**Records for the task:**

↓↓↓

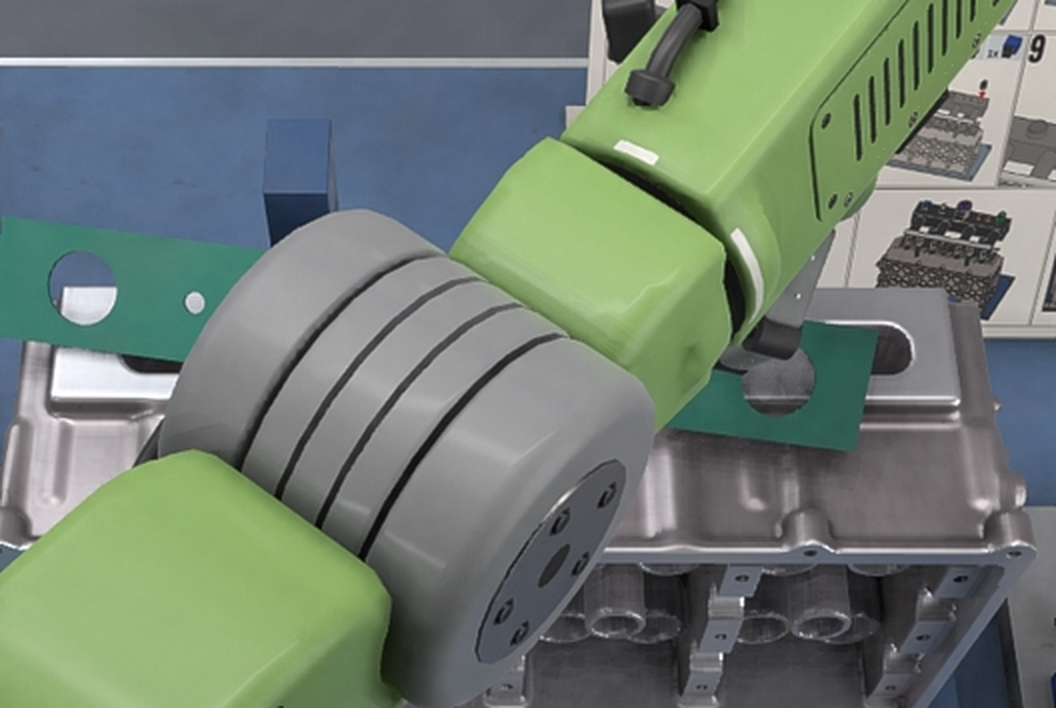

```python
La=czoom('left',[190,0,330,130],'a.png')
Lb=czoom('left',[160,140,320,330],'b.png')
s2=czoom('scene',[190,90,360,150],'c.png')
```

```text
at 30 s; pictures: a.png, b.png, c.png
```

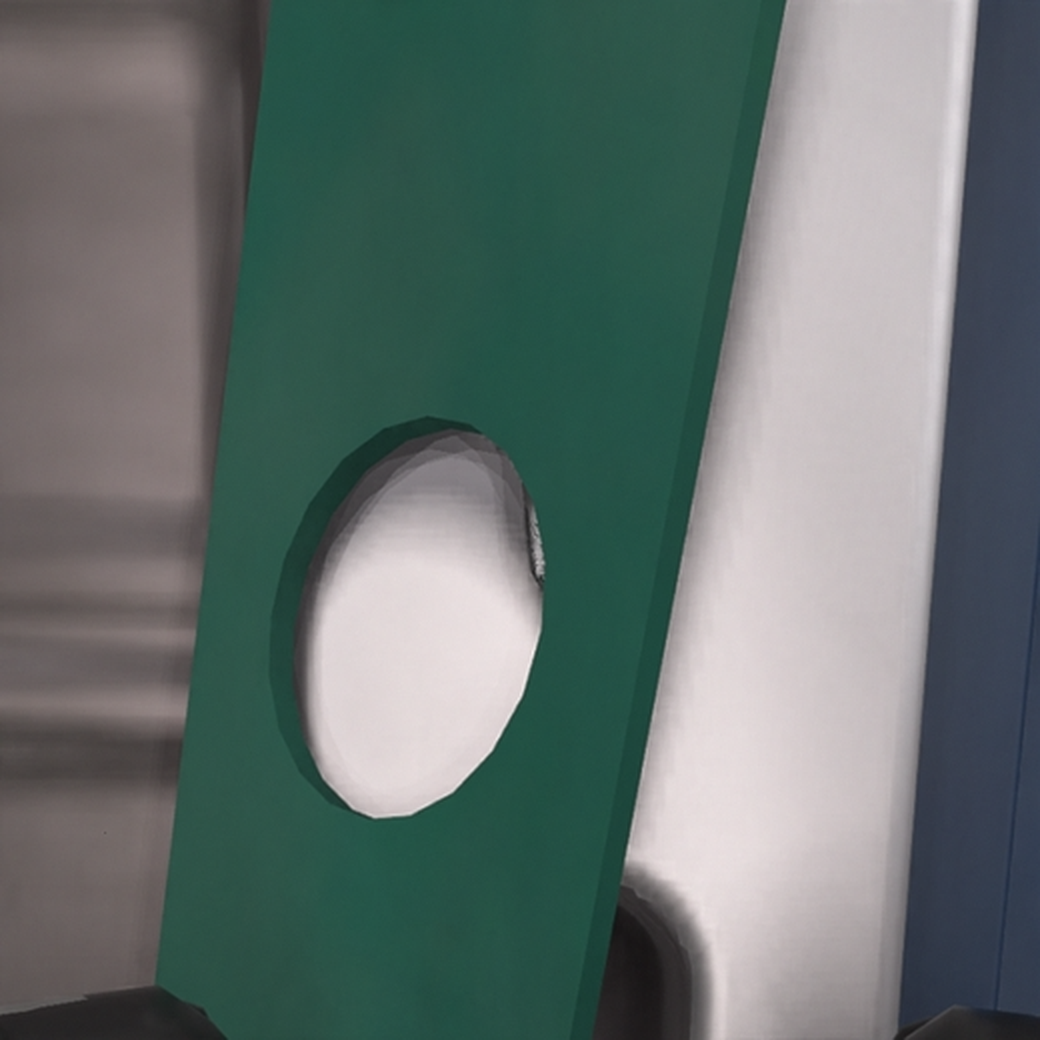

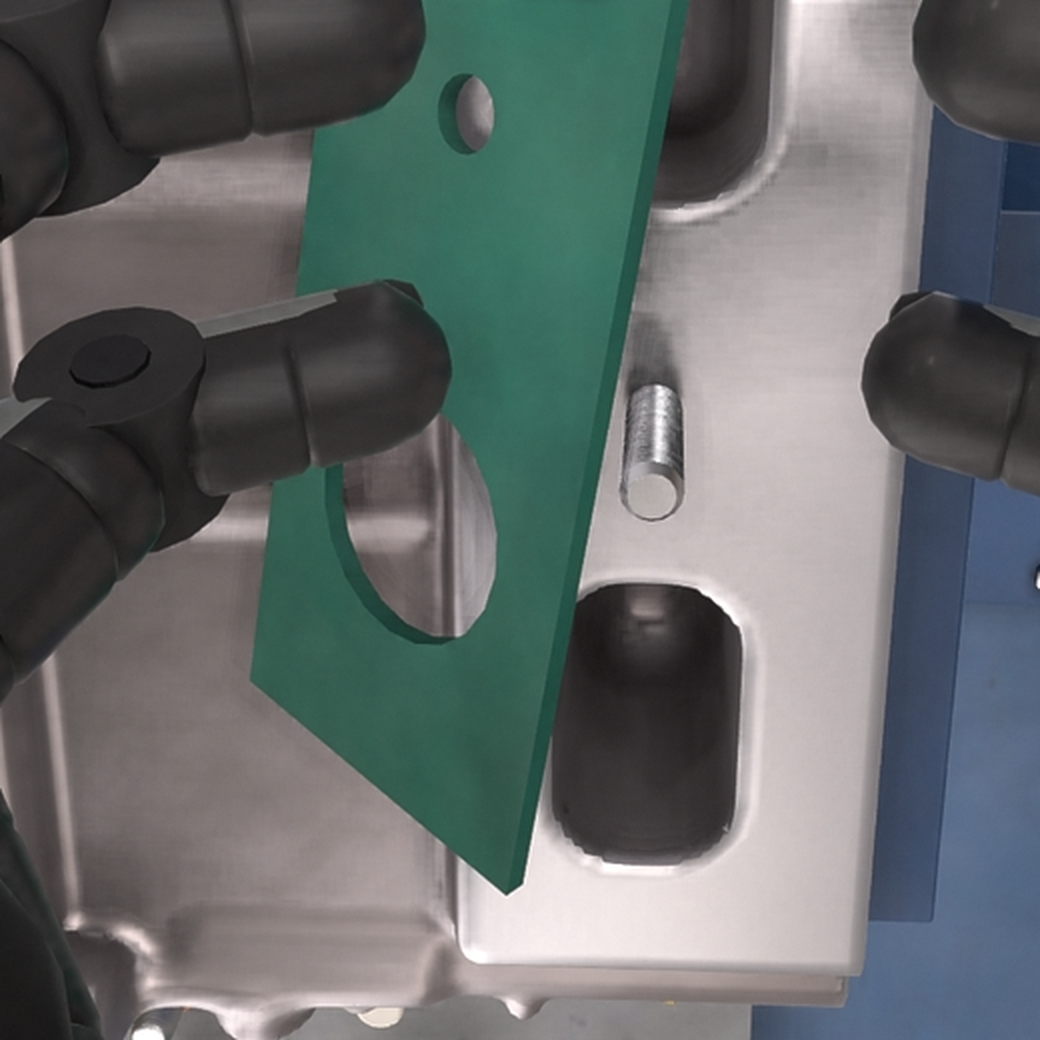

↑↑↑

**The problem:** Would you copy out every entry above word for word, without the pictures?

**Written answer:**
```python
La=czoom('left',[190,0,330,130],'a.png')
Lb=czoom('left',[160,140,320,330],'b.png')
s2=czoom('scene',[190,90,360,150],'c.png')
```

```text
at 30 s; pictures: a.png, b.png, c.png
```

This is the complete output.